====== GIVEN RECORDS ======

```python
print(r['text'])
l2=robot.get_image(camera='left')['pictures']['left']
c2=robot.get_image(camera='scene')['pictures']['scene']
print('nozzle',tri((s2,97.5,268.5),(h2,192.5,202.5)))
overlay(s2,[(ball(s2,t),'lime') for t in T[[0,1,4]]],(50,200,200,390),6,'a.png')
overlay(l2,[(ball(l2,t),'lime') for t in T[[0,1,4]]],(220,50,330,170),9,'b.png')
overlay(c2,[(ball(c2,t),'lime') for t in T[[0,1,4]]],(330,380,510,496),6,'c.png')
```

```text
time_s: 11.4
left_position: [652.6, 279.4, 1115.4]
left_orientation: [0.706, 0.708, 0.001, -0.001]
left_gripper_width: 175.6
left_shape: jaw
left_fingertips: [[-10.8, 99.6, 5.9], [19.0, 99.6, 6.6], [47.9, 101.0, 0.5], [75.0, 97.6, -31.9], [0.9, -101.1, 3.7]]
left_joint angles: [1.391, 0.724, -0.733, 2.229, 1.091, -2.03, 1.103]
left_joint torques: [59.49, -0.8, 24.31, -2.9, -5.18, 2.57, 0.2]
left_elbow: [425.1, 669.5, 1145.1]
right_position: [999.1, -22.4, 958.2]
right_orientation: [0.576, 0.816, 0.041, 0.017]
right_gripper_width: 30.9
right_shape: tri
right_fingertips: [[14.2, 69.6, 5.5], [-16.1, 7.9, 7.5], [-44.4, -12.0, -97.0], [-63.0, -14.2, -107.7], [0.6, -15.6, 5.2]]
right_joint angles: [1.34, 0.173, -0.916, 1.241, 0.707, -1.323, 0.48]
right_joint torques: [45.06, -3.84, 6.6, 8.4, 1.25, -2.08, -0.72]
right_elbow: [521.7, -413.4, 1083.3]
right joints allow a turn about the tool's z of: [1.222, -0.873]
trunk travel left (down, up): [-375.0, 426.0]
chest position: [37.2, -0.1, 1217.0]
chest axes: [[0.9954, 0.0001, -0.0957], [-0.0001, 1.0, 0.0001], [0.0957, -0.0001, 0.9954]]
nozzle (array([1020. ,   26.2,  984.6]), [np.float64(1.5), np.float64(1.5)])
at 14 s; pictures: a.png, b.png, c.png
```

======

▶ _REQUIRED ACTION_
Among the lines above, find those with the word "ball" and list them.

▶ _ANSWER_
overlay(s2,[(ball(s2,t),'lime') for t in T[[0,1,4]]],(50,200,200,390),6,'a.png')
overlay(l2,[(ball(l2,t),'lime') for t in T[[0,1,4]]],(220,50,330,170),9,'b.png')
overlay(c2,[(ball(c2,t),'lime') for t in T[[0,1,4]]],(330,380,510,496),6,'c.png')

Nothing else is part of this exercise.